Mom and Dad have a very old house, and to get from their bedroom to the bathroom, he’d have to go up one step into this narrow hallway, then down a step into the living room, then up another big step by the upstairs landing, and then a step down in front of the bathroom. Impossible for him right now.

“Well,” said Pam with a big old tired sigh, “Mom will have to help him.”

“She can barely walk, either!” Mom is very weak. Every time she totters across the room, I’m just sure she’s going to tip over headfirst onto the floor. There’s no way she can manage Dad. He’ll crush her!

“Well,” Pam drawled again, “we’ll have to cross that bridge when we come to it.”

I wanted to scream, “The bridge is just a few feet away! It’s swaying in the wind! It’s cracking! It’s going to collapse!” But it’s pointless to push Pam when she gets that way.

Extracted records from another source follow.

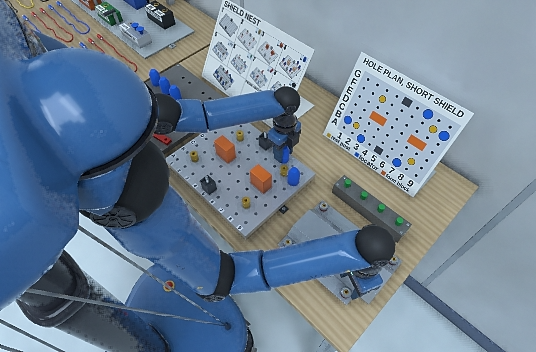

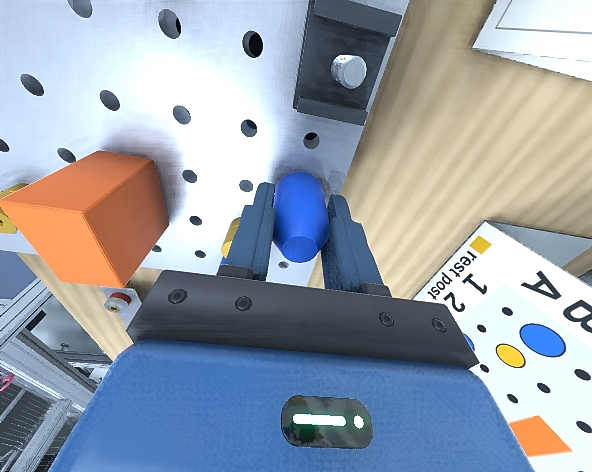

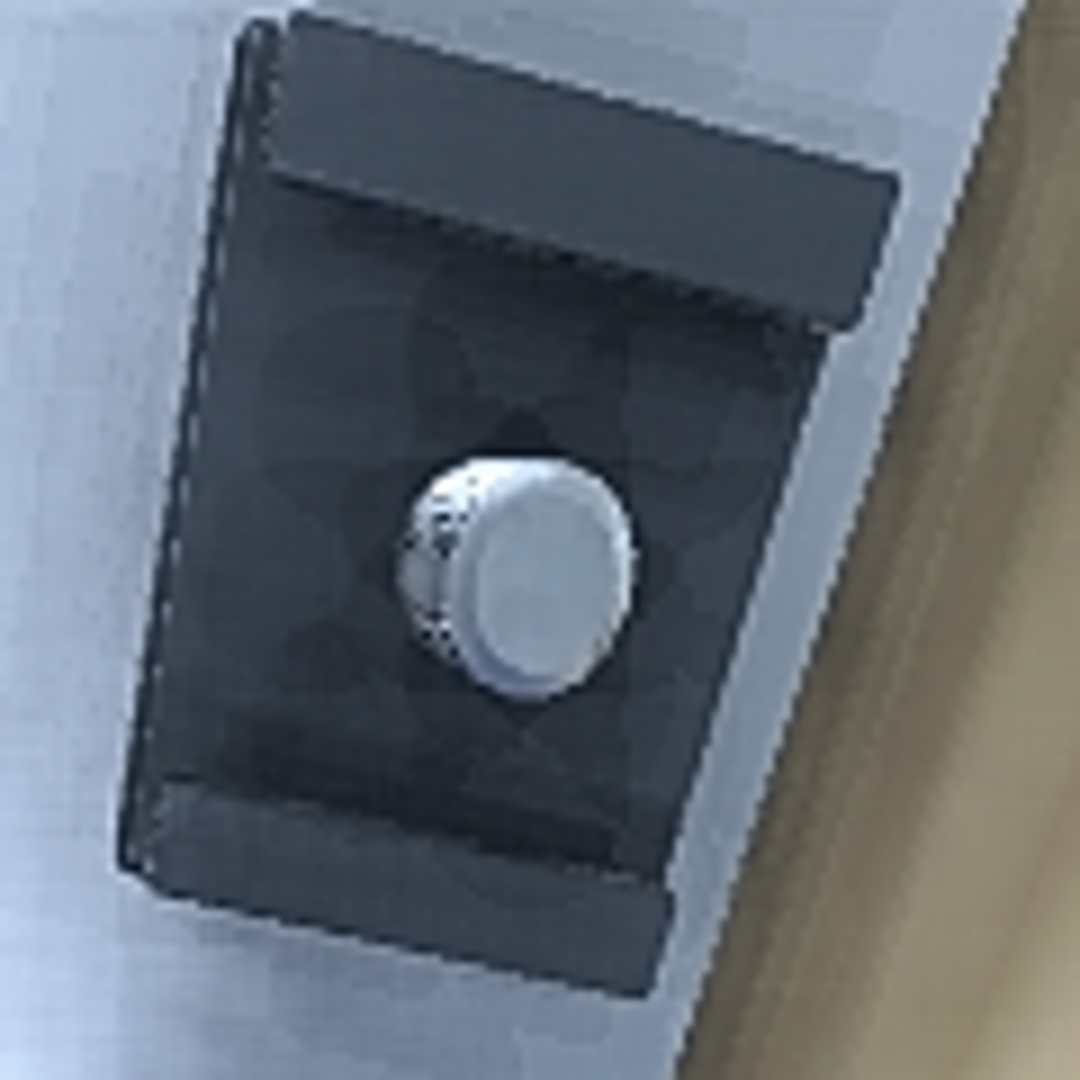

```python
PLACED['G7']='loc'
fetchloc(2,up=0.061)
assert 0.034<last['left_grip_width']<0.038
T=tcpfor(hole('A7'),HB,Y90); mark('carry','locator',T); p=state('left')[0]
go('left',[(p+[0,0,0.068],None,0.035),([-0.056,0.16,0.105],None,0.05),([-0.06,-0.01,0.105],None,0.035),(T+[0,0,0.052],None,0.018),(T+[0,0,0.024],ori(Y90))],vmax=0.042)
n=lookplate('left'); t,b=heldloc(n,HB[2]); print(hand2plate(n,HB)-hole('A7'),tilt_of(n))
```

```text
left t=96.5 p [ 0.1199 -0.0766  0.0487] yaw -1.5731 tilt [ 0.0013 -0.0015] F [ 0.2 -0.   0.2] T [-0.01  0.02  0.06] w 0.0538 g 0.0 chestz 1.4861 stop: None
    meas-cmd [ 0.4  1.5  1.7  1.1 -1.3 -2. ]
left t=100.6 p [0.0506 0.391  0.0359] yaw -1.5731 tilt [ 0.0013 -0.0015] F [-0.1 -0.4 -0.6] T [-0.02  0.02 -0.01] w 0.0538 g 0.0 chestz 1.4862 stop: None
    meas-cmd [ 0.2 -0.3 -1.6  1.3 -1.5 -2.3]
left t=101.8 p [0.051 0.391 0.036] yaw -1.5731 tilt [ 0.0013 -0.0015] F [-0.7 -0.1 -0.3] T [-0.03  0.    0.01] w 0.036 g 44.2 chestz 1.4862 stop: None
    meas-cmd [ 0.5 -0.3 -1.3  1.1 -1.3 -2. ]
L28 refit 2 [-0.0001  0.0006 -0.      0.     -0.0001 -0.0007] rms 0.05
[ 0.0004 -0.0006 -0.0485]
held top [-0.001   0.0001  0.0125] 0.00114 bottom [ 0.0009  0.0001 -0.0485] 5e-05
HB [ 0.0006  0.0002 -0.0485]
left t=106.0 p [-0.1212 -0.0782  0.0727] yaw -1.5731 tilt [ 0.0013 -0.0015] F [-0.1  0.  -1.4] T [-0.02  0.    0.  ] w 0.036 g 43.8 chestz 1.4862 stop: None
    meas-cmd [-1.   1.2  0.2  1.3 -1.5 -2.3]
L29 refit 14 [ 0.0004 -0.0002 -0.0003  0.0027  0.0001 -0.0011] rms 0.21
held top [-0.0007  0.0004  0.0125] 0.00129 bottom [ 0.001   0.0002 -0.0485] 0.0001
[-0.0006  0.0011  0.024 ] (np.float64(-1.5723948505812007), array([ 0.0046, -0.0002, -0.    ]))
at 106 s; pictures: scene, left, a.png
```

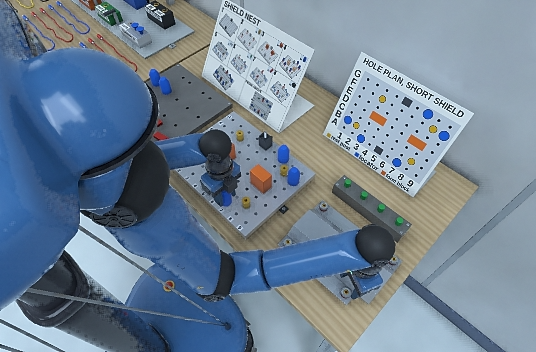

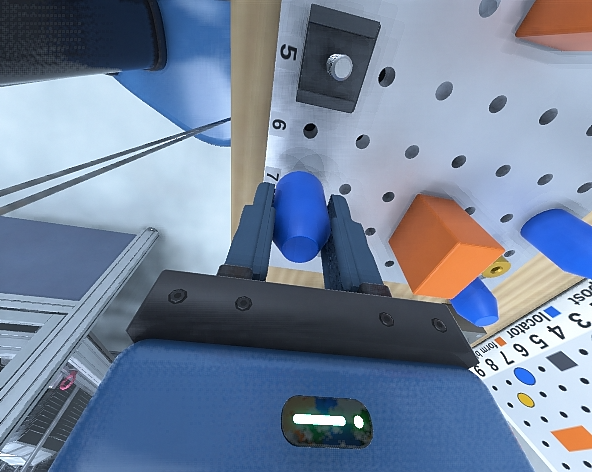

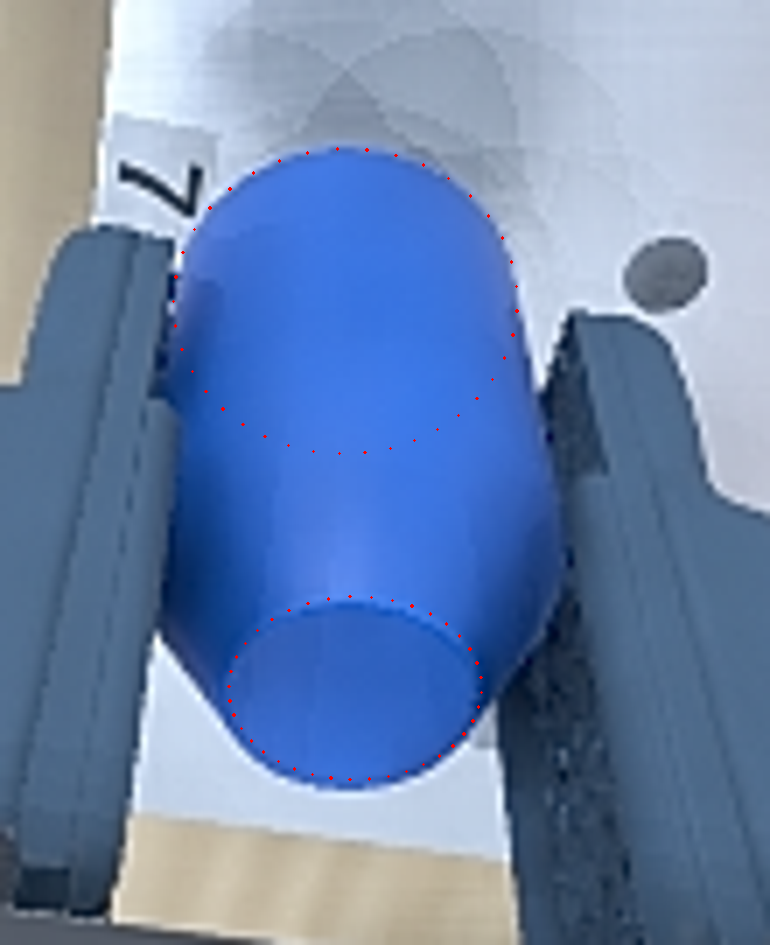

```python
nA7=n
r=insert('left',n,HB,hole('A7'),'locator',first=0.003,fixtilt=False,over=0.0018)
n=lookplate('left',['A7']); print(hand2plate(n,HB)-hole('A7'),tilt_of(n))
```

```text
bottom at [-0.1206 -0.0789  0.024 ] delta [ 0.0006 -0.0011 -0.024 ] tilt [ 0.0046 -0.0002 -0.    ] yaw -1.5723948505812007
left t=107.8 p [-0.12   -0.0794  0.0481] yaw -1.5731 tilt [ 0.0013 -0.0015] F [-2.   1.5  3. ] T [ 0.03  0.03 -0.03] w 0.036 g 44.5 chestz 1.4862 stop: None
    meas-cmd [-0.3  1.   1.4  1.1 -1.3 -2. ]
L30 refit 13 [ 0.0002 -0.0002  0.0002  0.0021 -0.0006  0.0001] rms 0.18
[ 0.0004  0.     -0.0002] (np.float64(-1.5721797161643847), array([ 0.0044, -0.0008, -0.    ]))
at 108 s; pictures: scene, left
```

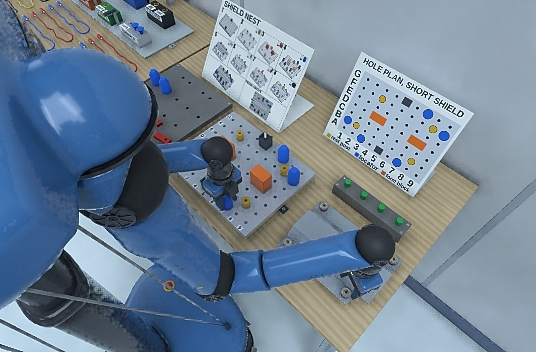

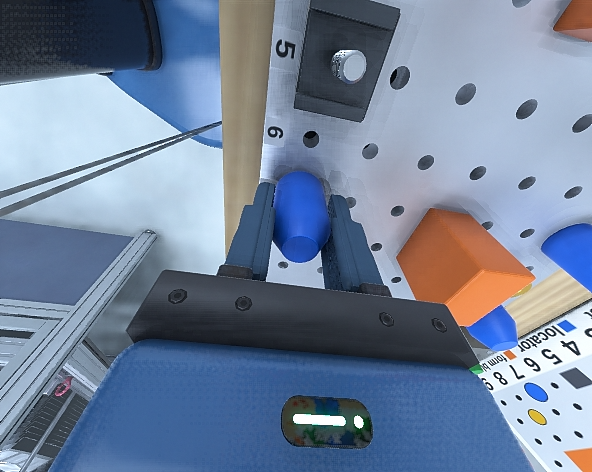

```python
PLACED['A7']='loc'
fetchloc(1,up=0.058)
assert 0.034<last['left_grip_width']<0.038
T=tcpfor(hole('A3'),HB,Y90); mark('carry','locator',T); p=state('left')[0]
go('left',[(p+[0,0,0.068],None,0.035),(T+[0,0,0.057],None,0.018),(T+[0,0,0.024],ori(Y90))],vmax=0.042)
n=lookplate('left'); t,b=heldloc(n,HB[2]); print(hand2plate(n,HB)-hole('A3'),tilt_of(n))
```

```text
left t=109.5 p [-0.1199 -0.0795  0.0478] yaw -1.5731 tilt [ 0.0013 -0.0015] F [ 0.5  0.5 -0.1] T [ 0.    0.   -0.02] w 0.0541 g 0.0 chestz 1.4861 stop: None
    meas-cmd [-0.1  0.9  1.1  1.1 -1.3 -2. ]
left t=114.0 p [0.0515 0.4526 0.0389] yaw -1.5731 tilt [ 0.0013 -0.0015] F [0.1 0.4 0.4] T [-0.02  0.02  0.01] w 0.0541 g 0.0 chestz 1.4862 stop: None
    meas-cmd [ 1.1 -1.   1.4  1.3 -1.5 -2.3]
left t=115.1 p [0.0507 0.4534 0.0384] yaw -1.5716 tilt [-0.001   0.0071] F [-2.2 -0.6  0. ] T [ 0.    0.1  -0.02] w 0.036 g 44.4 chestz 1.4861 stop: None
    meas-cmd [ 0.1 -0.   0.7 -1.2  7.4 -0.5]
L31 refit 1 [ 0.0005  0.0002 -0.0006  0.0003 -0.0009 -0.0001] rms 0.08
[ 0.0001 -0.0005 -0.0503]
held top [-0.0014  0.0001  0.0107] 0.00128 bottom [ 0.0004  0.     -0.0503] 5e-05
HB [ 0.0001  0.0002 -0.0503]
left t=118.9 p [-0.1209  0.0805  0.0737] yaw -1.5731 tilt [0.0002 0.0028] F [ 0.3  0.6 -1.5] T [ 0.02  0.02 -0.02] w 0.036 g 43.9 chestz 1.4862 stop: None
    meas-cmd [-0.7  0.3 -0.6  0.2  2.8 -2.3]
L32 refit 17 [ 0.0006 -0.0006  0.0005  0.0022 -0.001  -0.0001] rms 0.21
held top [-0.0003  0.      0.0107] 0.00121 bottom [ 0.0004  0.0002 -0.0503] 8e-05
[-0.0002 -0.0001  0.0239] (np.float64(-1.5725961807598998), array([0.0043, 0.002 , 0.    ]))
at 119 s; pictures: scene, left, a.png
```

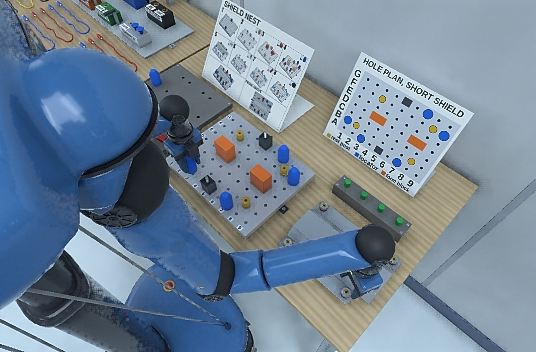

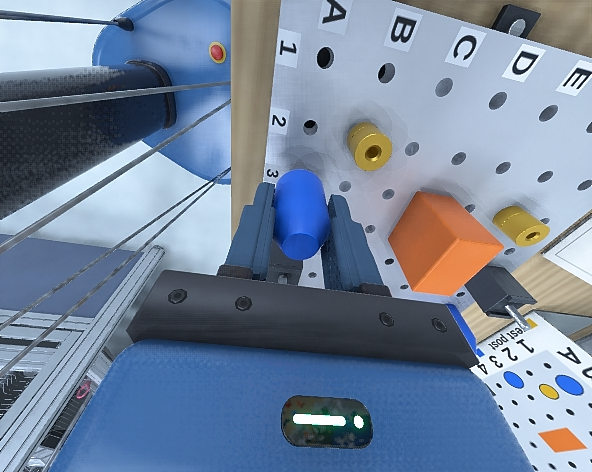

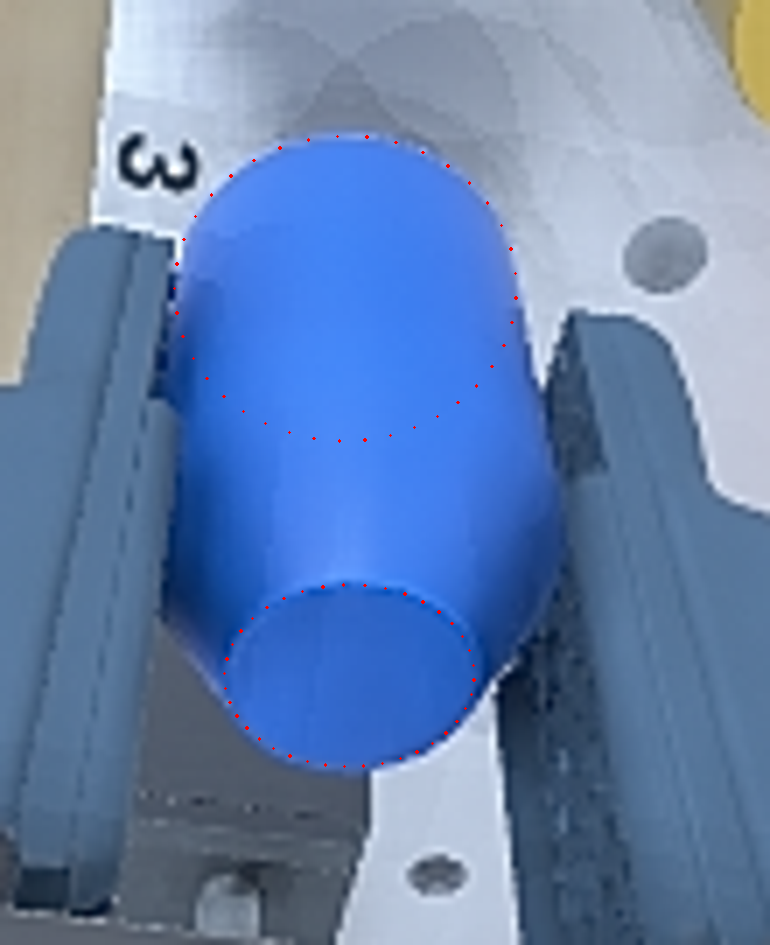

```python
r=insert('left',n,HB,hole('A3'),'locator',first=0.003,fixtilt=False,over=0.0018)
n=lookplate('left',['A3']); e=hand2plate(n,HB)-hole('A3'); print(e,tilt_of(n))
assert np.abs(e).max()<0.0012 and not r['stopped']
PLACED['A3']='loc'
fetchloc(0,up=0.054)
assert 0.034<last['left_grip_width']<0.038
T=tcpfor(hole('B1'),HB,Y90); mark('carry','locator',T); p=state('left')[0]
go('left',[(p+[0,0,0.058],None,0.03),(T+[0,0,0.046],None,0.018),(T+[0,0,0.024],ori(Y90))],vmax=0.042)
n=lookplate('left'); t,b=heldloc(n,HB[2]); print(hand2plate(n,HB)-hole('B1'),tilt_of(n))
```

I’d give anything if I could have been there the night Dad started blabbing. The way Pam tells it, she and Carolyn and Mom were in the room, and Dad had been pretty sick. The first night he was in the hospital, we were afraid he wouldn’t even live through the night. But on this particular evening, it was close to eight o’clock, and Dad happened to ask them when he could go home. There was nothing unusual in that. Almost from the time the ambulance dropped him off at the hospital, when he was barely able to move or talk, he was griping about being ready to go home. Pam says she told him he wouldn’t be going home for a long time, maybe a couple months.

That got him all agitated. He yelled, “I can’t stay in the hospital for two months! I can’t afford it! The insurance will run out and I’ll be paying off this bill for the rest of my life. I won’t go bankrupt just so you can keep me locked up in here.”

That’s how he talks. As if the stroke was our idea. As if we like spending every night of our lives visiting him at the hospital and listening to him bellow.

So Pam explained that he won’t be in the hospital that whole time, but that when he’s released he’ll have to go to a rehab unit and stay there till he’s able to walk again, till they can see if he’s strong enough to live on his own.

Well, that “if he’s strong enough to live on his own” sent him off on another tirade against poor Pam. If they tried to put him in one of those rehab places, he vowed he’d walk right out of it and send Pam the bill. He’d been through that before and would rather die than spend another month in there. On and on he went, the same old stuff we’ve heard many times before. Pam just let him talk, knowing that, by the time he got well enough to go to rehab, he wouldn’t even be able to remember that this conversation had taken place.

Then he got real quiet, and she figured he was worn out from his little tantrum and was going to give everybody a rest. A few minutes later, she walked up to him to straighten his pillow, which had almost fallen off the bed while he was yelling. As soon as she leaned over to help him, he muttered, “I’m not going.”

“Let’s talk about it later,” Pam told him. “Just rest.”

Then he leaned back into the pillow and smiled, which is pretty unusual in itself. Then he said it. “I’ll call my other family to come and get me.”

“What other family?” asked Pam, at first thinking he was talking about me or one of his nieces or nephews.

“Never mind,” he said, still wearing that sneaky little smirk.

“Do you really think Jackie—or who else, Sandy? Billy?—is going to go against the doctor’s orders and take you home when you can’t even walk yet?”

“I can too walk,” he said.

“Dad, you haven’t taken a step since you got here.”

“But I don’t mean Jackie or any of them. I know they’re in cahoots with you.”

“Who then?”

He didn’t answer for a few seconds. He gets like that sometimes now. You’ll be talking to him and suddenly he’ll fade out in the middle of a conversation. Then real quiet, like he was talking to himself, he said, “I have a son in California. He’s a businessman in Los Angeles. He’ll take me out of this place.”